La poésie : un élan du cœur
« Quand la main écrit c’est le cœur qui parle et qui soupire » avance Musset. Donc, on écrit pour panser les morsures d’un vécu malheureux ou pour sublimer ou transmuter une souffrance en harmonies spirituelles par la musique des mots.
« Ah ! frappe-toi le cœur, là est la poésie ! » lance Victor Hugo. Cela dit, la poésie répond à un besoin de traduire les émotions de l’âme, les élans du cœur. Ainsi, le poète ne saurait se soustraire à cet appel venant du tréfonds de son être à des moments inattendus. « Les plus désespérés sont les chants les plus beaux / Et j’en sais d’immortels qui sont de purs sanglots » s’exclame Musset. N’est-il pas vrai que certaines évocations douloureuses de l’existence nous font déboucher sur la voie royale de la poésie.

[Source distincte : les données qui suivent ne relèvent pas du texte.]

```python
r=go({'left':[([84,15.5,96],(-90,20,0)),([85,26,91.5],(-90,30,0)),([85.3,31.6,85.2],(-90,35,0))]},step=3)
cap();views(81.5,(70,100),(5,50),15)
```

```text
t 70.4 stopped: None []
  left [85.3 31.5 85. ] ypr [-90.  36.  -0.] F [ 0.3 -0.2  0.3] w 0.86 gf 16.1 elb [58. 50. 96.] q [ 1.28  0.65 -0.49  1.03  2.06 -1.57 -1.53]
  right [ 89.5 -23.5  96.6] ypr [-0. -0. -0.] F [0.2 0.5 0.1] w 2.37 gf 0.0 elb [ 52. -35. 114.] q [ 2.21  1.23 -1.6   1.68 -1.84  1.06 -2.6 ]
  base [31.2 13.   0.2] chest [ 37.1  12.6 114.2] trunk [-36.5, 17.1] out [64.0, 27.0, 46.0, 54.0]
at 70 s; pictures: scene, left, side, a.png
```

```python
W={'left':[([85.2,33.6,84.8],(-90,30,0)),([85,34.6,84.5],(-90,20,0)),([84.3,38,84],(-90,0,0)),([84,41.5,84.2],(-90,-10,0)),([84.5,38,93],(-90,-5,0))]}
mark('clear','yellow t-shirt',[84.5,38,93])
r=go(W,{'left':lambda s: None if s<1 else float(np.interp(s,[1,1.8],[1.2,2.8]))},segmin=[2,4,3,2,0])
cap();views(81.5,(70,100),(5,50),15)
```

La poésie : une arme qui ne tue pas
Elle appelle plutôt à « changer la vie » comme l'avisait Rimbaud sans mettre en péril la vie des uns et des autres. Tantôt elle berce en remuant les sens, tantôt elle est comme un ferment qui porte à l'élévation, à la transcendance. Elle reflète les préoccupations du poète et lui octroie une place particulière dans la société, place au nom de laquelle il revendique ses droits : se fait entendre, se faire comprendre.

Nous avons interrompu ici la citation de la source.